- Born: 24 June 1968 (age 57) Southport, England
- Career
- Station(s): BBC Radio Newcastle, BBC Radio Tees (present), Radio Aire, Viking FM
- Style: radio presenter, actor, voice over, event host
- Country: United Kingdom

= Simon Logan =

Radio presenter

Simon Logan (born 24 June 1968) is an English radio presenter, DJ and actor, best known for his work on Radio Aire, Viking FM, BBC Radio Newcastle and BBC Radio Tees.

==Personal life==
Logan was born 24 June 1968 in Southport and lives in Newcastle Upon Tyne. He attended Mostyn House School and later Stanley High School. Logan studied English Language at Oxford University. Logan is the nephew of British singer and musician Roger Whittaker. Logan made his first television appearance as a baby being weighed at just eight weeks old who was then carried by his mother in 1968 on a BBC programme called Back To Work.

== Career ==
Logan previously worked as an extra on television shows such as Coronation Street in the 1990s and then went on to work on as a children's club entertainer and then on cruise ships as a DJ. Logan perfected his craft in broadcasting in hospital radio which then led to a full-time career in broadcasting as a presenter for Viking FM, before becoming a breakfast show host on Radio Aire in 1998. At Radio Aire, Logan's co-presenters included Vicky Lockin, Katy Kaboom and Imogen Lamb. Logan hosted 'Party In The Park' in Leeds with the radio station, which had crowds of over 10,000 people and was co-hosted with Mel B from Spice Girls

Logan is currently a presenter on BBC Radio Newcastle and BBC Radio Tees, he joined Newcastle in 2009. Logan has hosted a variety of shows on the station, including weekend breakfast, evenings and an afternoon programme.
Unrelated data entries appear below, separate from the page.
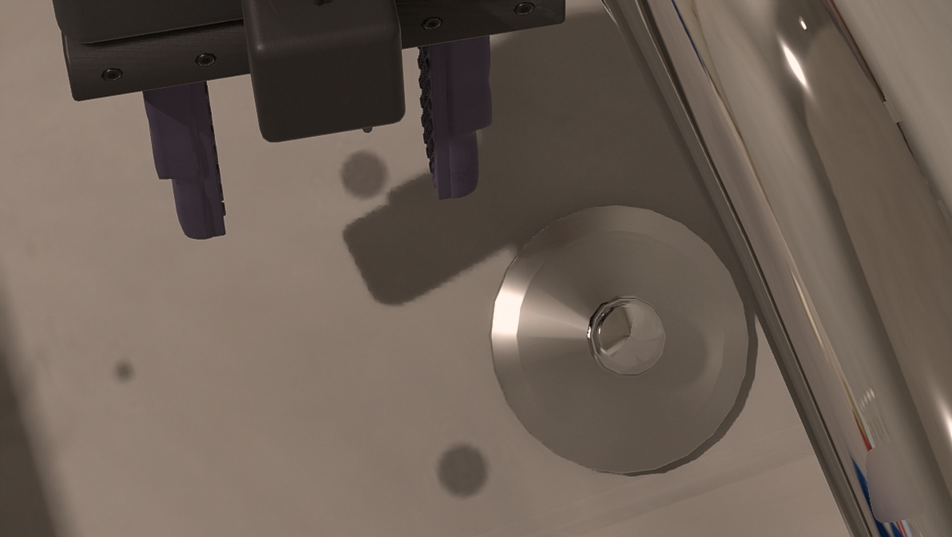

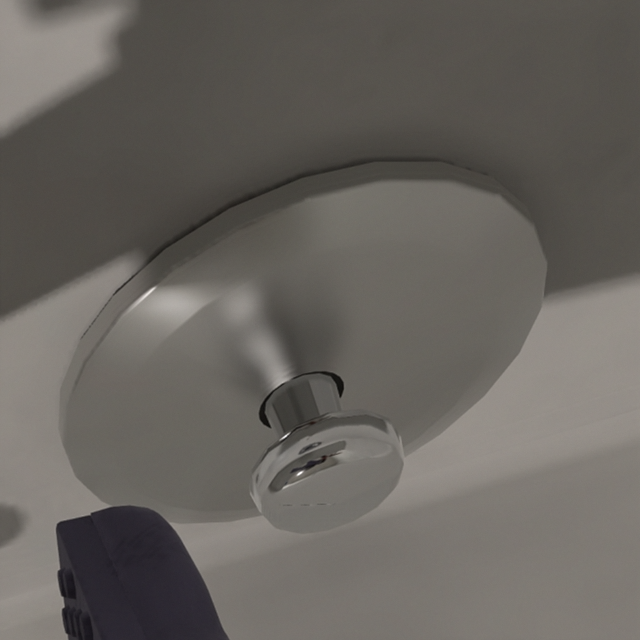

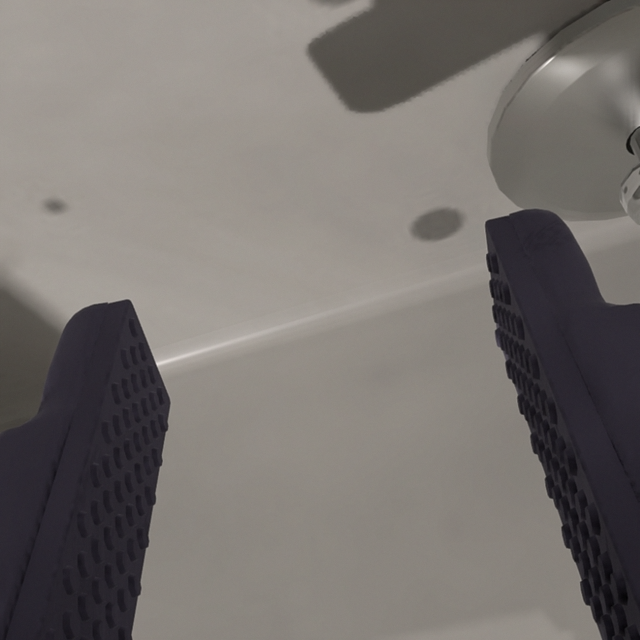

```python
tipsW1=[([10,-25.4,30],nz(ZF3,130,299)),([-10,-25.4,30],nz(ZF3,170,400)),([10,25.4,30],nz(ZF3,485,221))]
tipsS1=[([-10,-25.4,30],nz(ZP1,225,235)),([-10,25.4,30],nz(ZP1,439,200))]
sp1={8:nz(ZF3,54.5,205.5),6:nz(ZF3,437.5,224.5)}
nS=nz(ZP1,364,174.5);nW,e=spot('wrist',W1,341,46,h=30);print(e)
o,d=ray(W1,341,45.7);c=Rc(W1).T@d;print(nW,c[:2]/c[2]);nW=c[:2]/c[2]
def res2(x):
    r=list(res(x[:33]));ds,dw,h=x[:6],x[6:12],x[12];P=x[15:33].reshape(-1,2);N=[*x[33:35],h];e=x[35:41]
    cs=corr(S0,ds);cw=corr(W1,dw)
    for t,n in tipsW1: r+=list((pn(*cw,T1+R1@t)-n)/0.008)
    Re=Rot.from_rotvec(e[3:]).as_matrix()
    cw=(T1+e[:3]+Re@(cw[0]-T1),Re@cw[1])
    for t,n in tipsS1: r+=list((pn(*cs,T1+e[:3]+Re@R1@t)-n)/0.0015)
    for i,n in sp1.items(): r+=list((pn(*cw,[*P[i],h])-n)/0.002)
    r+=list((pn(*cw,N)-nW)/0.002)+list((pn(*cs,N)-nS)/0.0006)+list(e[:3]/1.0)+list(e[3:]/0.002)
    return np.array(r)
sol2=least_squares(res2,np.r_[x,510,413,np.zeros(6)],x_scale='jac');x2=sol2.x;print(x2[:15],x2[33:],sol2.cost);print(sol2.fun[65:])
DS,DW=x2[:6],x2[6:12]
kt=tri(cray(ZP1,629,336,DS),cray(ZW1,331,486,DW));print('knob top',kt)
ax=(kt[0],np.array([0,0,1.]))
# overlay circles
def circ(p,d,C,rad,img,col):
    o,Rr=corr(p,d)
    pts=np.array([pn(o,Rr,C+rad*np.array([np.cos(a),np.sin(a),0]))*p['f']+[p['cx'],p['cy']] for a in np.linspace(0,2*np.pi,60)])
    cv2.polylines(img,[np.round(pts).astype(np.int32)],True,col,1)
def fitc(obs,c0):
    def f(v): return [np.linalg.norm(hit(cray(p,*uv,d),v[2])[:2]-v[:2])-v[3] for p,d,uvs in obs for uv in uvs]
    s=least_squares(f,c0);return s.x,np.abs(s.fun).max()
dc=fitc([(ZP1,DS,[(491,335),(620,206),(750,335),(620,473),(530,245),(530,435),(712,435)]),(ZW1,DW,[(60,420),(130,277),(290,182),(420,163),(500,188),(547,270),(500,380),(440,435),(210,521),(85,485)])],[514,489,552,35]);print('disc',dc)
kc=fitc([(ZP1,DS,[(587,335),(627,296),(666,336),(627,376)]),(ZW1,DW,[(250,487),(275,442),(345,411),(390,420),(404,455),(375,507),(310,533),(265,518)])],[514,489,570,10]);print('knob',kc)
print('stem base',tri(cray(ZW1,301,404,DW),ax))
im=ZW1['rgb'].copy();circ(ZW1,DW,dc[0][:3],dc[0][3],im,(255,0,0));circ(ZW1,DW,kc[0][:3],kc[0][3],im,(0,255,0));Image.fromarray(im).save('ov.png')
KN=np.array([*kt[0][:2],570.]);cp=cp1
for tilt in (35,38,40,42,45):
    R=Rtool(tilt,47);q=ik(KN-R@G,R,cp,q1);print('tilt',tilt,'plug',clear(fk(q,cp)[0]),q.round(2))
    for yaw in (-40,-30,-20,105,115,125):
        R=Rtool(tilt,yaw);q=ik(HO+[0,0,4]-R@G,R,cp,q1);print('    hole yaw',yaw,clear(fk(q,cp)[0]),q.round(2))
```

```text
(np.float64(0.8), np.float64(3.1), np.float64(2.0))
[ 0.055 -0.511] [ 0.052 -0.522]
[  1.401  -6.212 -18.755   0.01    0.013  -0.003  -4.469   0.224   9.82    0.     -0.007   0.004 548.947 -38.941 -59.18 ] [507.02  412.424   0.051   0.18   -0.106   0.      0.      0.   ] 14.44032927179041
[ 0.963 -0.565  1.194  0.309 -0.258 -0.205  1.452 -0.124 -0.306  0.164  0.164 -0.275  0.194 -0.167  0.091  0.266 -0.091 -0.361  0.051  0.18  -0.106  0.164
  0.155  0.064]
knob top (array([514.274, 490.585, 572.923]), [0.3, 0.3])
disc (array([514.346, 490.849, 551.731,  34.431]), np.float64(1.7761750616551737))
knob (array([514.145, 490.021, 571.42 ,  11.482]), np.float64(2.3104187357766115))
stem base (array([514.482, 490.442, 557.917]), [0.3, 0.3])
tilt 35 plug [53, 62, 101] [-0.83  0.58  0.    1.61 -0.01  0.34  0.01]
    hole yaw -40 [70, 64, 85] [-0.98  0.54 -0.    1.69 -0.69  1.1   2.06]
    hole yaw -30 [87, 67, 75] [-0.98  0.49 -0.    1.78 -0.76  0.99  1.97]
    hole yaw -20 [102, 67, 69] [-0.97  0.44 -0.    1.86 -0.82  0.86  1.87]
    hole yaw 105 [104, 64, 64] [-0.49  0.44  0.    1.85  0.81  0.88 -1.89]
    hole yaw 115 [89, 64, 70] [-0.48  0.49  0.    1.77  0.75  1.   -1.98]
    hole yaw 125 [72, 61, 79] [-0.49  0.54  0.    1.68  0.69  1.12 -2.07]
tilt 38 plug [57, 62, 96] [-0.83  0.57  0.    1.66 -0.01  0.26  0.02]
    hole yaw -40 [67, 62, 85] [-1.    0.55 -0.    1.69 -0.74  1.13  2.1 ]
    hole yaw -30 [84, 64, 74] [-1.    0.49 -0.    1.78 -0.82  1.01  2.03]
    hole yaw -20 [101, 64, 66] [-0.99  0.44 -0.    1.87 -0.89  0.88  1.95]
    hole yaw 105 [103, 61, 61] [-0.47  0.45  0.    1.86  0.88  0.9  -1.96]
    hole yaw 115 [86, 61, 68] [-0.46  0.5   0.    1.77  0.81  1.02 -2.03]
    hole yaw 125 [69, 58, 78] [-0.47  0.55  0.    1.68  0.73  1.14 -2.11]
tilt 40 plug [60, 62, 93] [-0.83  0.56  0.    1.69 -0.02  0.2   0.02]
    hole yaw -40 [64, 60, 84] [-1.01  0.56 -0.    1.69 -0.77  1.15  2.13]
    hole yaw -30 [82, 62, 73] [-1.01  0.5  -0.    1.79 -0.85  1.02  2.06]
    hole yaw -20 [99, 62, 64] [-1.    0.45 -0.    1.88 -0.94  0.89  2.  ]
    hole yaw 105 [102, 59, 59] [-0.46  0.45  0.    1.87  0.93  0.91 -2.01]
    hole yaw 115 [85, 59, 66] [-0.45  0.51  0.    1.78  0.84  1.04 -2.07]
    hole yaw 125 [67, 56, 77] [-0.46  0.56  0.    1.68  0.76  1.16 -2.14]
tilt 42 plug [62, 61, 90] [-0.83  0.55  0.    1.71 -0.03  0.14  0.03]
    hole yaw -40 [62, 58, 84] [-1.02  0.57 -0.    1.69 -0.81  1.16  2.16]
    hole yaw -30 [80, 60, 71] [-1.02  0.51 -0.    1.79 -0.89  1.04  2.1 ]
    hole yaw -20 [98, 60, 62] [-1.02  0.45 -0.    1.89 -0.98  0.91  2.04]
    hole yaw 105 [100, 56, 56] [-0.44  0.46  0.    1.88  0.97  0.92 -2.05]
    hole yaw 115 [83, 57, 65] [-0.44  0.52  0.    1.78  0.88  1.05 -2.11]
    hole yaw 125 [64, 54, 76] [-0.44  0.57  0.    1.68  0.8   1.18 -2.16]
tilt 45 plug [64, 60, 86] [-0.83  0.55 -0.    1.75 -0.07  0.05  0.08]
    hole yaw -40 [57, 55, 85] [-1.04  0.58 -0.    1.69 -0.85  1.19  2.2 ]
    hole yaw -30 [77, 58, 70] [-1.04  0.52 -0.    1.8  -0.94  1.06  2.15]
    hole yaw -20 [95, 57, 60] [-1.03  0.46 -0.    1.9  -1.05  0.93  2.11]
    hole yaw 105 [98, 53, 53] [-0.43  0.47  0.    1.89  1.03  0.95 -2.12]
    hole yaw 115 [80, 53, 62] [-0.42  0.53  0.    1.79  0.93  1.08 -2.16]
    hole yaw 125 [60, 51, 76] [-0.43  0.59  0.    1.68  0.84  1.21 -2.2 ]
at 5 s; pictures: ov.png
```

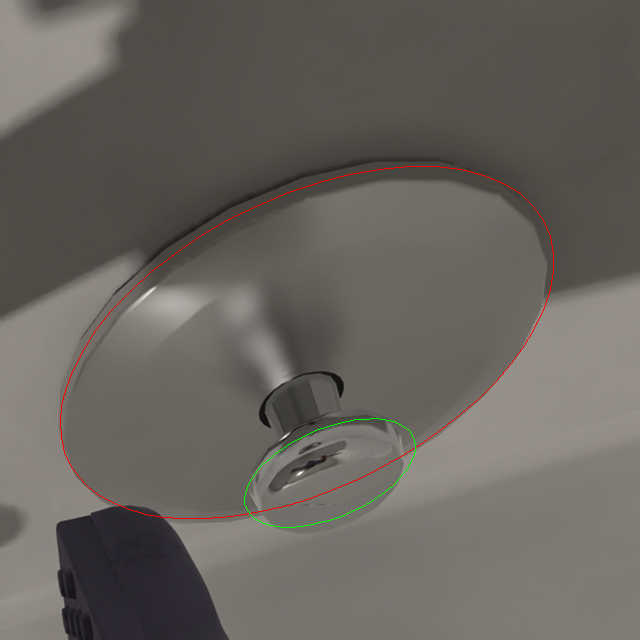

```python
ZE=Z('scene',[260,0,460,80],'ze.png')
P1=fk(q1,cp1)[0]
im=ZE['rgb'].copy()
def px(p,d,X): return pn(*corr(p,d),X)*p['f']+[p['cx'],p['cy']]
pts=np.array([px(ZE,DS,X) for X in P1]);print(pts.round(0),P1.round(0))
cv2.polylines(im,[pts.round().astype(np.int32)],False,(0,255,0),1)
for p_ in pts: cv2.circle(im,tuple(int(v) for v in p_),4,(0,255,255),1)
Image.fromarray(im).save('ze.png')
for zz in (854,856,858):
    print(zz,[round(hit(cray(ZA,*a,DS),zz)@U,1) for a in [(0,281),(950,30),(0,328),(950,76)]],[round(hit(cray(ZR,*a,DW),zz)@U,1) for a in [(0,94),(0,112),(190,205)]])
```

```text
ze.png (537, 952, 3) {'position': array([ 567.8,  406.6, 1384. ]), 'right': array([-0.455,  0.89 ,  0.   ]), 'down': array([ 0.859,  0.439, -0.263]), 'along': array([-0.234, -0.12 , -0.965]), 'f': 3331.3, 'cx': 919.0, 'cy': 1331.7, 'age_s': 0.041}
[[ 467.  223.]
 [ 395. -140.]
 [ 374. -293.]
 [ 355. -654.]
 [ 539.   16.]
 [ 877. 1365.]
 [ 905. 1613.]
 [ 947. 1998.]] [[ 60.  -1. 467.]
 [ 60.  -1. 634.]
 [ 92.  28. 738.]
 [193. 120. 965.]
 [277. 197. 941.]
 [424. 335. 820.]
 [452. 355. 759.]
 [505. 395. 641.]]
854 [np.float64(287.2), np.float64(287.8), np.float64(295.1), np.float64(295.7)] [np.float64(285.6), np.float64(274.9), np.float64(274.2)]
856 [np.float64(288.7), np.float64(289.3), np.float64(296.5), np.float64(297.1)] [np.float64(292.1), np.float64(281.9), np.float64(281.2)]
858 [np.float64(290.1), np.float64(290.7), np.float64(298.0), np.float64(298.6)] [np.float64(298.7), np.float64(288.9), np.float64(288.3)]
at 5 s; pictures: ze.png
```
Logan presented Simon Logan's Fantastic 80s and 90s on BBC Radio Newcastle and BBC Radio Tees until August 2025. 'Ultimate 90s' and 'Solid Gold Sunday', a show he took over from Paddy MacDee. Logan's 80s and 90s programmes previously aired on BBC Radio Cumbria.

Logan presents a weekly Retro Top 40 Chart on Pride Radio (North East) each Saturday afternoon and Sunday morning. The show also airs on Dune Radio.

Logan's CD 'Simon's Greatest Windups Ever' was released in 2000, a compilation of prank phone calls on his radio programme for Radio Aire, previously known as Aire FM. The album was a success and reached the Official Charts. Logan visited local shopping centres and held CD album signings for thousands of listeners.

Logan has interviewed many guests over the years, such as Janet Jackson, Little Mix, Michaela Strachan and Paddy McAloon of Prefab Sprout.

In May 2025, Logan was featured in the Radio Times magazine, chatting about his career in radio in the Face Behind The Voice segment.

In August 2025, Logan's popular 80s vs 90s show ended due to BBC Local Radio cuts, sparking a petition which was signed by over 650 listeners campaigning to save the show. Logan thanked fans for their support on his last show, which aired on 31st August.

==Awards==
After joining Viking FM, Logan was awarded 'Best Newcomer' at the Sony Awards, with an award ceremony at the Grosvenor House Hotel in London. Logan was also nominated for 'Best Breakfast Show Host' as part of the breakfast show for Radio Aire.